For Dante, walking away from a fight with evil is not an option. It is a vice disconnected from dogma and unrelated to creed, an unalloyed evil that fails to grasp the purpose of humanity.

 

When Evil Thrives, Silence Is Not an Option

The powerful ethic embodied in the antechamber to Dante’s hell has gripped the West for seven centuries. Perhaps it finds its most explicit expression in the American spirit. In 1910, it formed the spine of Theodore Roosevelt’s famous lines in The Man in the Arena, when he speaks of “those timid souls who neither know of victory nor defeat.” In 1967, it spurred Martin Luther King Jr. to speak outside the United Nations against the Vietnam War, when he said, “I am here because I agree with Dante, that the hottest places in hell are reserved for those who, in a period of moral crisis, maintain their neutrality.” Though it is true that this antechamber is technically not the hottest place in hell, MLK’s paraphrase reflects the contemptuous and opprobrious spirit of Dante’s poetry.

And as my students and I studied this great refusal, we recognized an ethic that sits at the crux of one of the most pivotal shifts in the Hebrew Bible: when Moses initially resists his summons to save a nation of slaves and stand up to an evil empire. For seven days, Moses wrestled with God but caved in, in a fit of devotion, to the mission of living as a moral agent. In one of the most important moments of his life, Moses realized that when evil thrives, silence is not an option.

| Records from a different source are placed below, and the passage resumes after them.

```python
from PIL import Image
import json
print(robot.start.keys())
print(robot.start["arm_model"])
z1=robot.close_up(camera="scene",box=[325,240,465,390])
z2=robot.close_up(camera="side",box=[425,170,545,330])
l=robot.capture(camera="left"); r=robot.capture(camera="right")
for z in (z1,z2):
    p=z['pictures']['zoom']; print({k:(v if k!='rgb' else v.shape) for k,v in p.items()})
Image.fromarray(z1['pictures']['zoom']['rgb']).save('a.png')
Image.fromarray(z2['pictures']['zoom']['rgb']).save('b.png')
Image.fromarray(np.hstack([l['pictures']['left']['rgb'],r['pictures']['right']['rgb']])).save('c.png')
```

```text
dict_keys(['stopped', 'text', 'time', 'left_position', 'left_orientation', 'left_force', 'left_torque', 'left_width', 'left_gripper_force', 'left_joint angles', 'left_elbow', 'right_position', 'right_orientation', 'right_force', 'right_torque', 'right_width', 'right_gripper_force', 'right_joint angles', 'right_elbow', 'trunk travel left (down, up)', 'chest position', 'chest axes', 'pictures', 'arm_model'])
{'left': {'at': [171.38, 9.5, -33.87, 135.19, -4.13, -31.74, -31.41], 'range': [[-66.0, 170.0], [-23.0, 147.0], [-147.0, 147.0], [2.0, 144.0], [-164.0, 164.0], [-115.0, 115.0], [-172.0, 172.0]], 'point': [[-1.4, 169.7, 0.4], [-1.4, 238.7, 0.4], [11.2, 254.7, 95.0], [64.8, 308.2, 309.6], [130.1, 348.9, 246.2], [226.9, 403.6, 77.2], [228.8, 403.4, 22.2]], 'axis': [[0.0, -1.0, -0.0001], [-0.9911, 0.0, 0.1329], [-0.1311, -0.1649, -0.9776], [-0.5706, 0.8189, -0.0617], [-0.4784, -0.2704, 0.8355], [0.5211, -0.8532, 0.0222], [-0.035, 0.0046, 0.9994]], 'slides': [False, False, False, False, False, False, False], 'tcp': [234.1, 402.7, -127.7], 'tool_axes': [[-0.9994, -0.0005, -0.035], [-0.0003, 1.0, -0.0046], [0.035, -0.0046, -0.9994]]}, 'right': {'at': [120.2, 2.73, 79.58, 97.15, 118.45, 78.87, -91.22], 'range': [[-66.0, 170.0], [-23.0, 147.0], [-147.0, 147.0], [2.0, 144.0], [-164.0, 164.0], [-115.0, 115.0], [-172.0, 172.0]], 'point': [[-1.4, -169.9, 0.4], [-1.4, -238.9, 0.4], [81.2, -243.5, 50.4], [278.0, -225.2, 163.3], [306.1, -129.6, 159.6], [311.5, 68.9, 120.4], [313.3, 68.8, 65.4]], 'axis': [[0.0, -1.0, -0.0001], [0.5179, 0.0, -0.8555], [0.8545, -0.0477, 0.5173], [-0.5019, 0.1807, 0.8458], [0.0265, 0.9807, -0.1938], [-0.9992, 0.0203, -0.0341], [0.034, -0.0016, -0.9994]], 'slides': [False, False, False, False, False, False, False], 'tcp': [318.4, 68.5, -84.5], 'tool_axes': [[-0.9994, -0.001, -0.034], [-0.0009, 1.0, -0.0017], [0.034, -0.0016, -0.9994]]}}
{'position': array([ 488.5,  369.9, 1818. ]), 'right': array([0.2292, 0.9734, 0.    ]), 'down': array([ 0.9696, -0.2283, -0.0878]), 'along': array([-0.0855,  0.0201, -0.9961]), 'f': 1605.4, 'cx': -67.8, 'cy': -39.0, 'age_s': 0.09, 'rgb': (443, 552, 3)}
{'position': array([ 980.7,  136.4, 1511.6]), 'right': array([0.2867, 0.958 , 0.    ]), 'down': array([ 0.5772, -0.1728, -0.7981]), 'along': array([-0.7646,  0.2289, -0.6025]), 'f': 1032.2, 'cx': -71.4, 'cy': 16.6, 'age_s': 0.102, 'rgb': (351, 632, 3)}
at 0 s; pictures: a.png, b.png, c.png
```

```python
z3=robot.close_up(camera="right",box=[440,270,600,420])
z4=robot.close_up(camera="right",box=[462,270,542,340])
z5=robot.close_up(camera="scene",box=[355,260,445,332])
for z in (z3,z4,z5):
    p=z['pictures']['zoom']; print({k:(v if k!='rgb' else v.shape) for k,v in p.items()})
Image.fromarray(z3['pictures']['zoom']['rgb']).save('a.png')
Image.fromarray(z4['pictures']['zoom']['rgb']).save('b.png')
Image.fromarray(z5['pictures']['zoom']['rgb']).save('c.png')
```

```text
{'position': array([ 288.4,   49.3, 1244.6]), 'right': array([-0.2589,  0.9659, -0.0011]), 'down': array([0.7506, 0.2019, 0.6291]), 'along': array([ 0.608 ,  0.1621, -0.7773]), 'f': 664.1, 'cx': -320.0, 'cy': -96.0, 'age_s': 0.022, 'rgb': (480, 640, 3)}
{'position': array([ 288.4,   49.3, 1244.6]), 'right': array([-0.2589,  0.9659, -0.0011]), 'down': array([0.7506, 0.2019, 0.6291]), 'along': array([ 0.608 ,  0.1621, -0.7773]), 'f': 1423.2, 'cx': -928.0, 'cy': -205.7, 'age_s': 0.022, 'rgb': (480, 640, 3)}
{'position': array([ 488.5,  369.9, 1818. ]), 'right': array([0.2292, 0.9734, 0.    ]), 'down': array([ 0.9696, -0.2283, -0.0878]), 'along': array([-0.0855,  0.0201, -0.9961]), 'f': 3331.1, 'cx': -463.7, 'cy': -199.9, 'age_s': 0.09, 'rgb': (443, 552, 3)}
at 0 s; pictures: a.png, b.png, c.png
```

So, although we were a room full of orthodox Jews having spent the first hours of our day immersed in Jewish tradition, the Inferno did not feel too unfamiliar. Though, to some degree, a reading of Dante’s Purgatory and Paradise might well clash with our spiritual curricula—taking us deep into Christological territory—in Dante’s hell, for all its terror, we felt his moral imagination and found our common humanity.